Wojciech Szczęsny od początku roku miał pewne miejsce w wyjściowej jedenastce FC Barcelony. niedługo może się to zmienić. Do treningów po ciężkiej kontuzji kolana wrócił Marc-Andre ter Stegen i rywalizacja pomiędzy nim a Polakiem może stać się bardzo zacięta. Najbardziej pokrzywdzony może czuć się jednak Inaki Pena. Choć początkowo to on zastępował Niemca i pokazał się z dobrej strony, teraz został odstawiony na boczny tor. Jak wyglądają relacje pomiędzy tą trójką? Najlepiej pokazuje to nagranie, jakie opublikowała redakcją "El Desmarque".
REKLAMA
Zobacz wideo DevelopRes Rzeszów zwycięski w pierwszym meczu finałowym TAURON Ligi. Katarzyna Wenerska: Jeszcze bardzo daleko
Ależ obrazki z treningu FC Barcelony! Tak ter Stegen przywitał Szczęsnego
Na filmiku, jaki w piątek trafił do sieci, widzimy początek treningu FC Barcelony.
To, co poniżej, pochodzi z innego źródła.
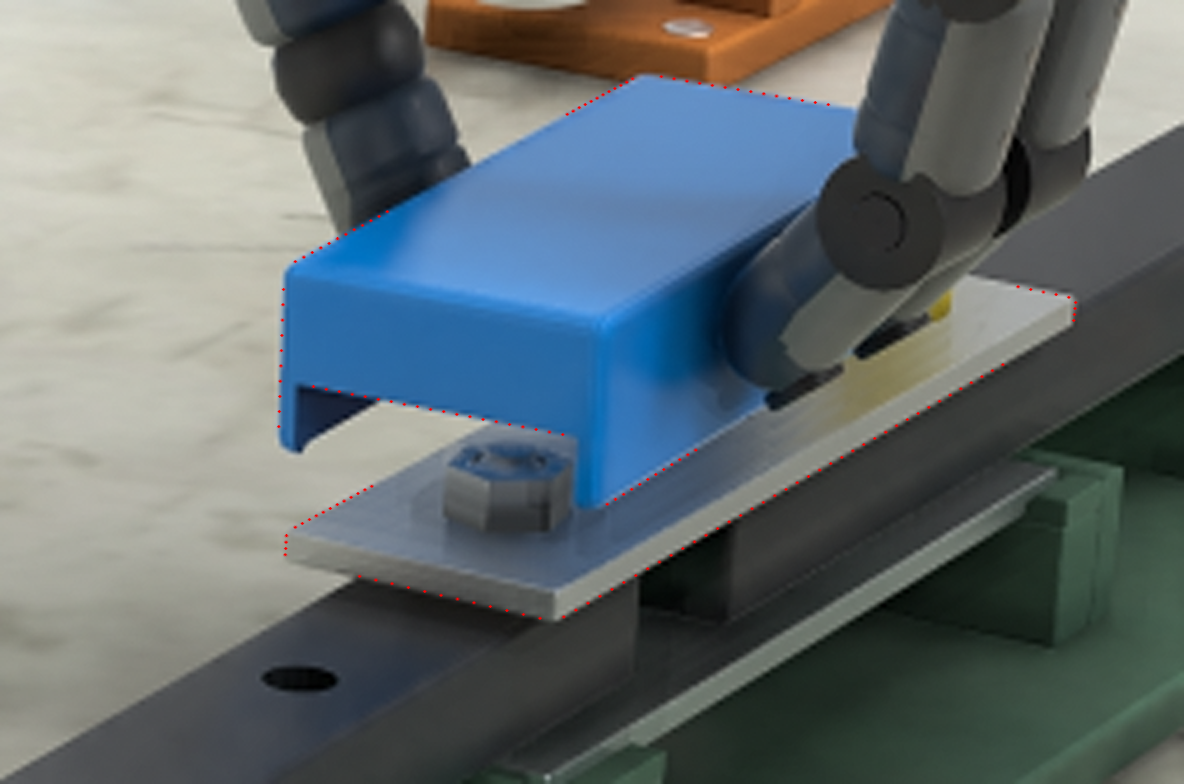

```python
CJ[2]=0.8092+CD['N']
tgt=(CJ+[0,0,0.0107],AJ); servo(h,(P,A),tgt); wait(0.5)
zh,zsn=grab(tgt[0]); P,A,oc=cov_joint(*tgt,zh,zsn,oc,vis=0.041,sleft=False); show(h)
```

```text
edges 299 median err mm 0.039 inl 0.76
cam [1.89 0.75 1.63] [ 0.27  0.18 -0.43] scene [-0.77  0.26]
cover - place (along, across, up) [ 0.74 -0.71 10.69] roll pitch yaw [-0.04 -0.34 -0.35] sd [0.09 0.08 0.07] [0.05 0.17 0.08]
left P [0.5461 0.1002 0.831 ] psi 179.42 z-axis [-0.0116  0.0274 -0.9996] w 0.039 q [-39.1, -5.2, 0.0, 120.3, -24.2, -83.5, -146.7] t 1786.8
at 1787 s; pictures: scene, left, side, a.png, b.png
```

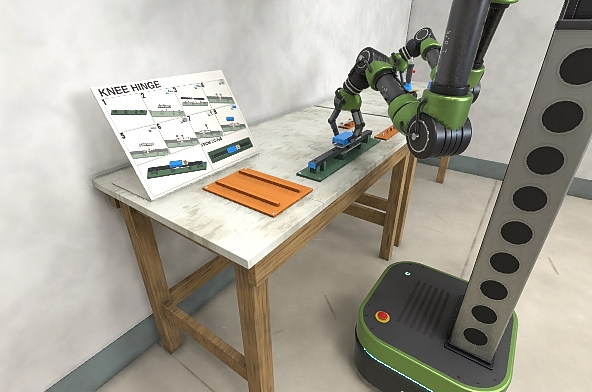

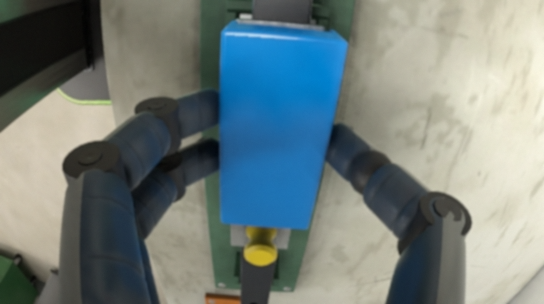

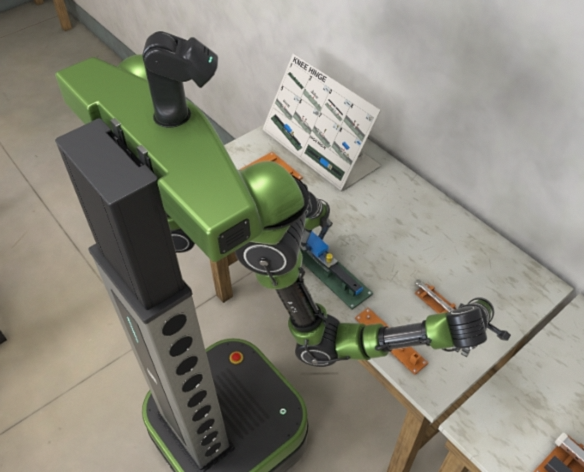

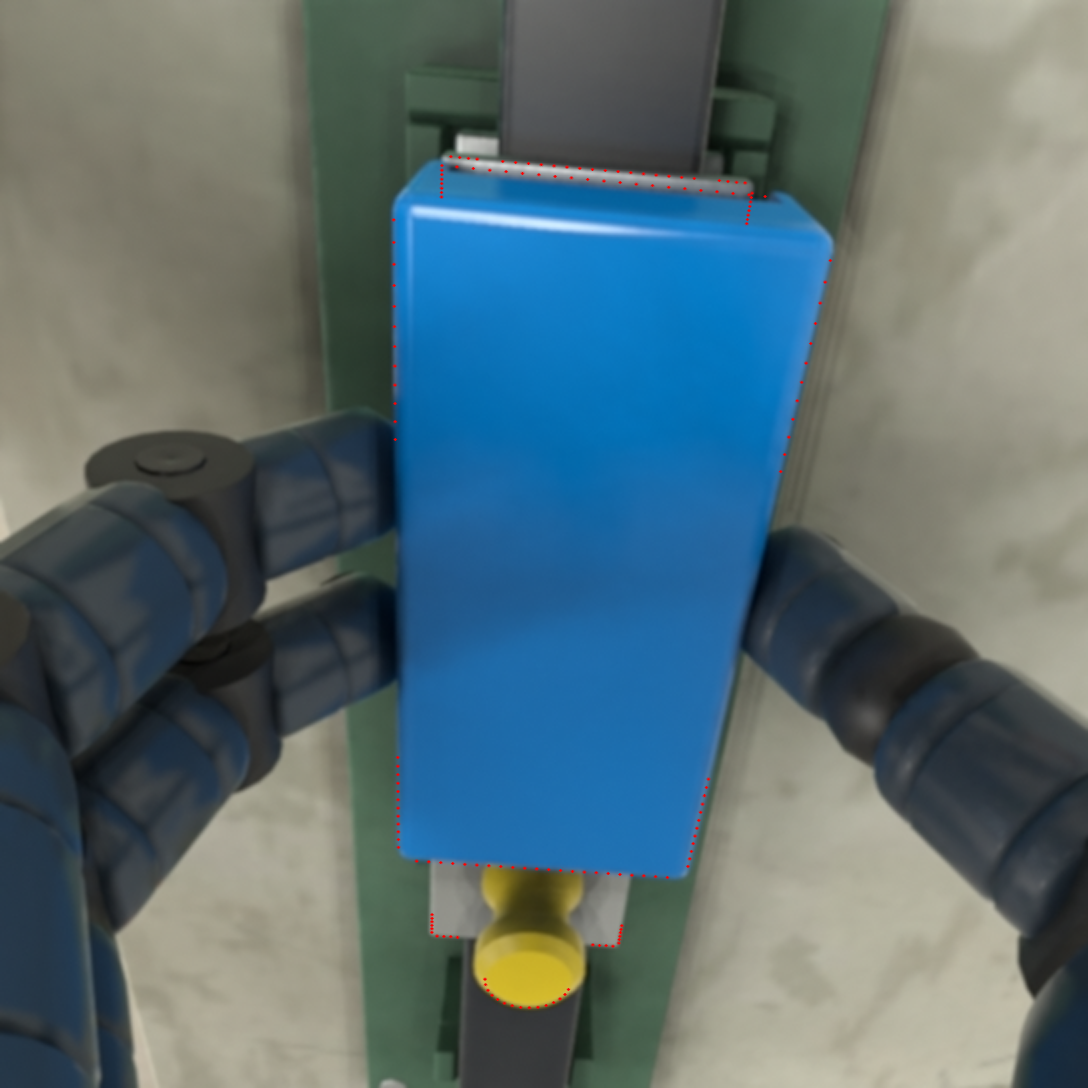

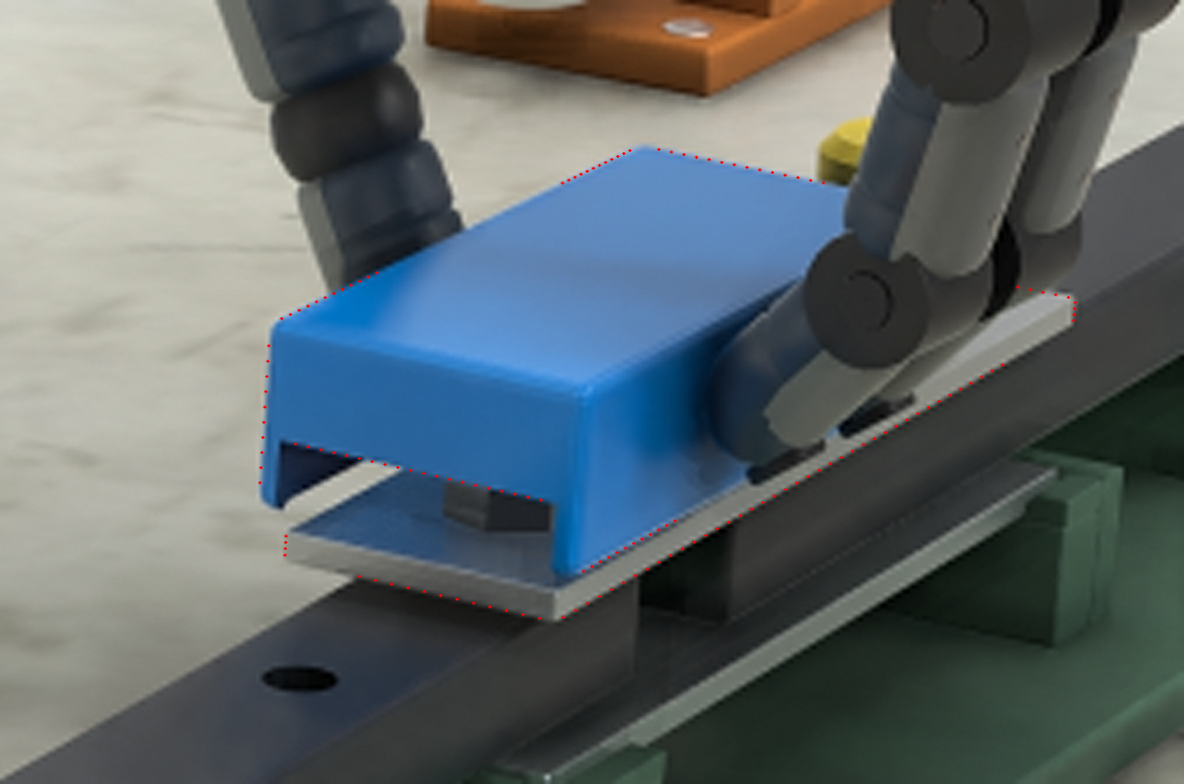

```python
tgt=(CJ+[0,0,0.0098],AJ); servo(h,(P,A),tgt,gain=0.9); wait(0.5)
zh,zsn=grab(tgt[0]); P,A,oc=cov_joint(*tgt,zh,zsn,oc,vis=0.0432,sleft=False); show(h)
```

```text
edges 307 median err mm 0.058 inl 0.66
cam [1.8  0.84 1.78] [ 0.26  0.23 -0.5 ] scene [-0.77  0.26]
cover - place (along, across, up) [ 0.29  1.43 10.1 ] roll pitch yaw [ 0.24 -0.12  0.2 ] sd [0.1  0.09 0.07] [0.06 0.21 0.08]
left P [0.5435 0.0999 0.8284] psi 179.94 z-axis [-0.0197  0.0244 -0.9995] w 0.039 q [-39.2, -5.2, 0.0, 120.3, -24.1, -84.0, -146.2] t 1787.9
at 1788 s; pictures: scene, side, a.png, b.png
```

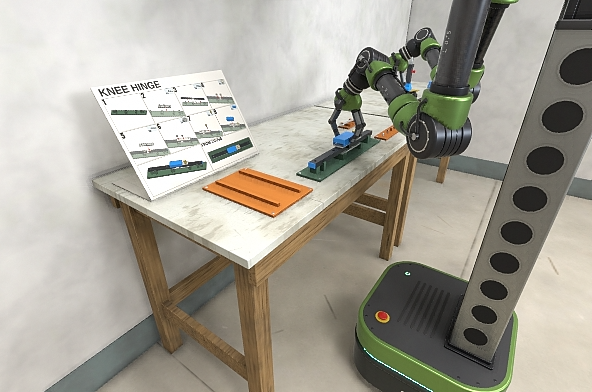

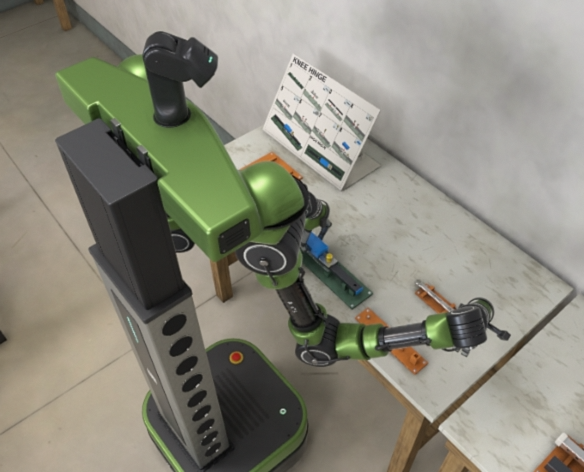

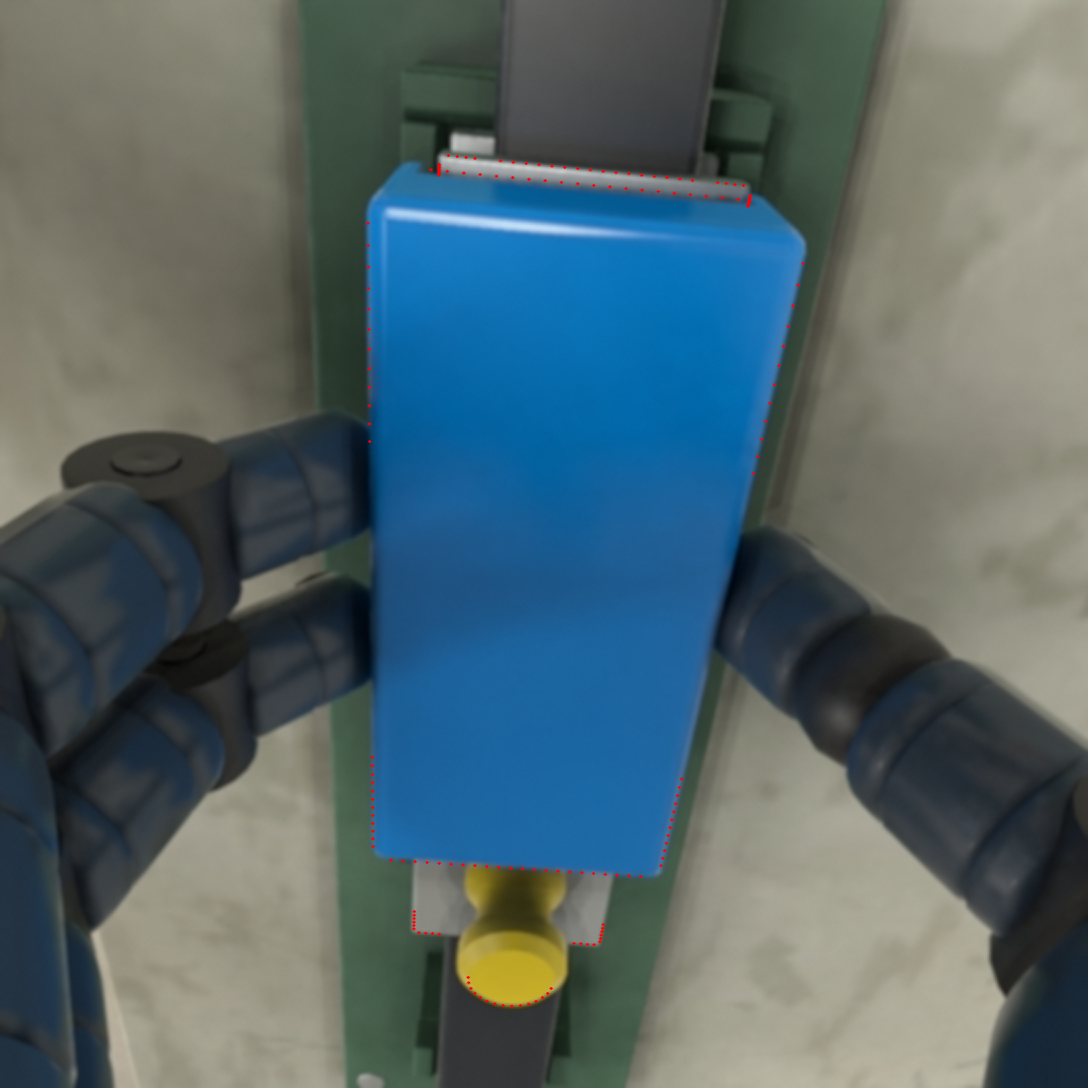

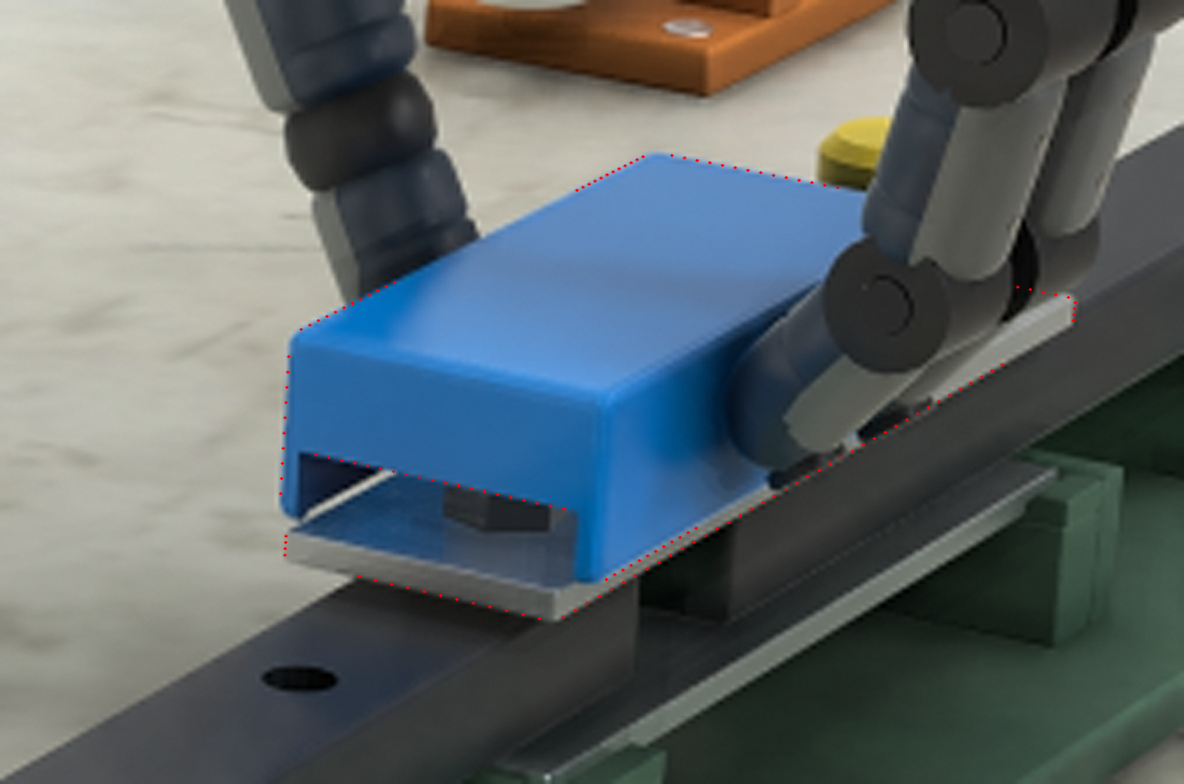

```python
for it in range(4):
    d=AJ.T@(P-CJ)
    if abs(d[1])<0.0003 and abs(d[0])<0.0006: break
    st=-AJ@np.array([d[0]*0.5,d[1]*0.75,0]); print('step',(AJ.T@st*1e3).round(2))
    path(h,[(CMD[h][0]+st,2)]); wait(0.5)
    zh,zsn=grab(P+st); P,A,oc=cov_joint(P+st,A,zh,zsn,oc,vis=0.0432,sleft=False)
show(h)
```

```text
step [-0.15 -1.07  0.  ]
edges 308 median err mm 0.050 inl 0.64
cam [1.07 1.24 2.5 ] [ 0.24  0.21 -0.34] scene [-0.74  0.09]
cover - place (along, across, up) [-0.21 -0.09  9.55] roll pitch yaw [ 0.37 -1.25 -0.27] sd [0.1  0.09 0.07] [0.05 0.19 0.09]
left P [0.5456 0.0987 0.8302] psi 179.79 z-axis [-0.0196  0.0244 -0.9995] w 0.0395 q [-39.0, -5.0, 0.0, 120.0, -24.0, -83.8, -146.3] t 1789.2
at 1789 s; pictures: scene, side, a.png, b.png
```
Gdy tylko na boisku pojawił się Wojciech Szczęsny, natychmiast podszedł do niego Marc-Andre ter Stegen i uderzył go w ramię. Był to jednak jak najbardziej przyjacielski gest. Polak obchodzi w piątek 35. urodziny, dlatego zaraz po tym wszyscy zawodnicy utworzyli szpaler i klepali go po plecach.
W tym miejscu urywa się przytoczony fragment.